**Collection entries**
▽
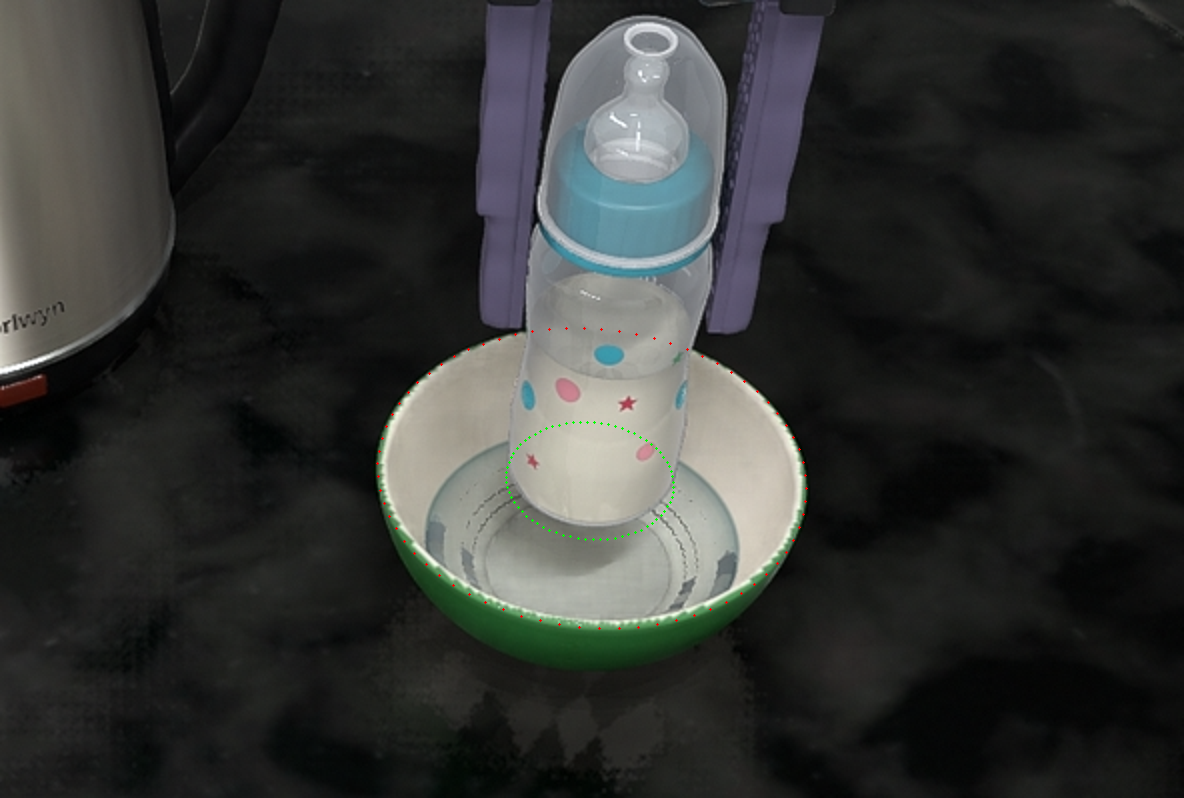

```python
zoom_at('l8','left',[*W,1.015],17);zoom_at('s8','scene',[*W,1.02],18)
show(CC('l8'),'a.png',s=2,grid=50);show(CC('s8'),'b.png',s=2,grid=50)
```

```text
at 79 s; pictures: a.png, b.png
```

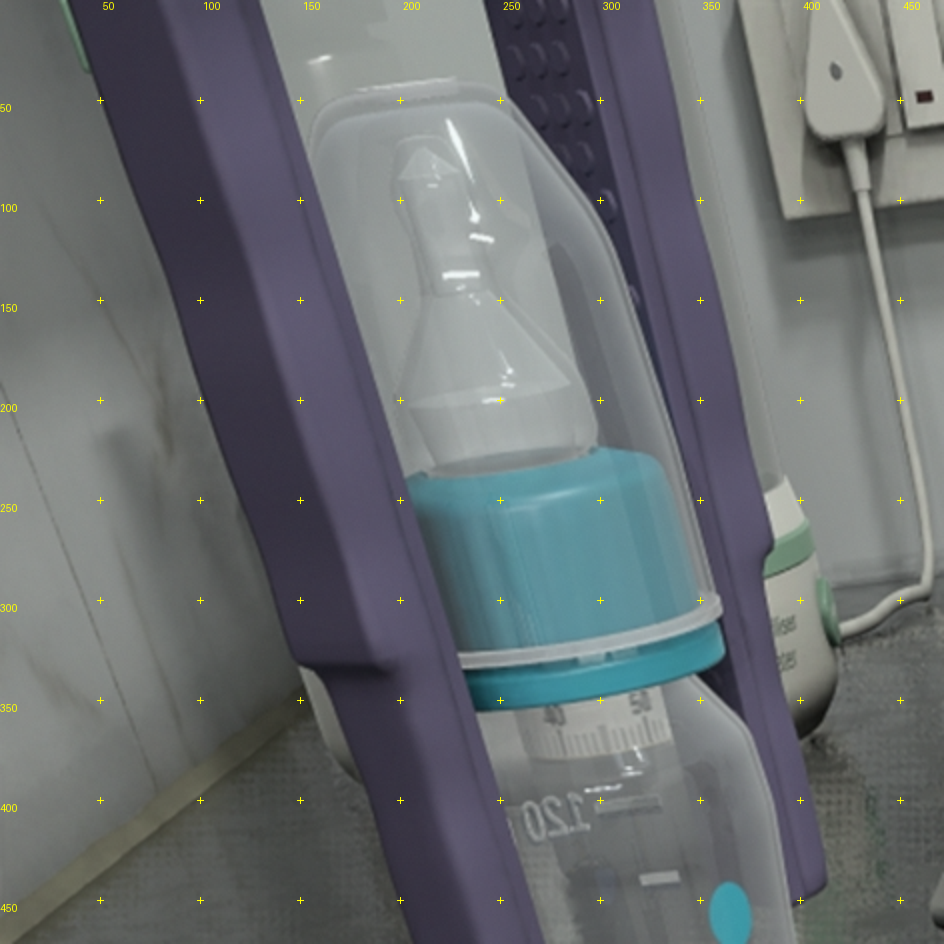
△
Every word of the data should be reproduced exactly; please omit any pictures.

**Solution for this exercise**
```python
zoom_at('l8','left',[*W,1.015],17);zoom_at('s8','scene',[*W,1.02],18)
show(CC('l8'),'a.png',s=2,grid=50);show(CC('s8'),'b.png',s=2,grid=50)
```

```text
at 79 s; pictures: a.png, b.png
```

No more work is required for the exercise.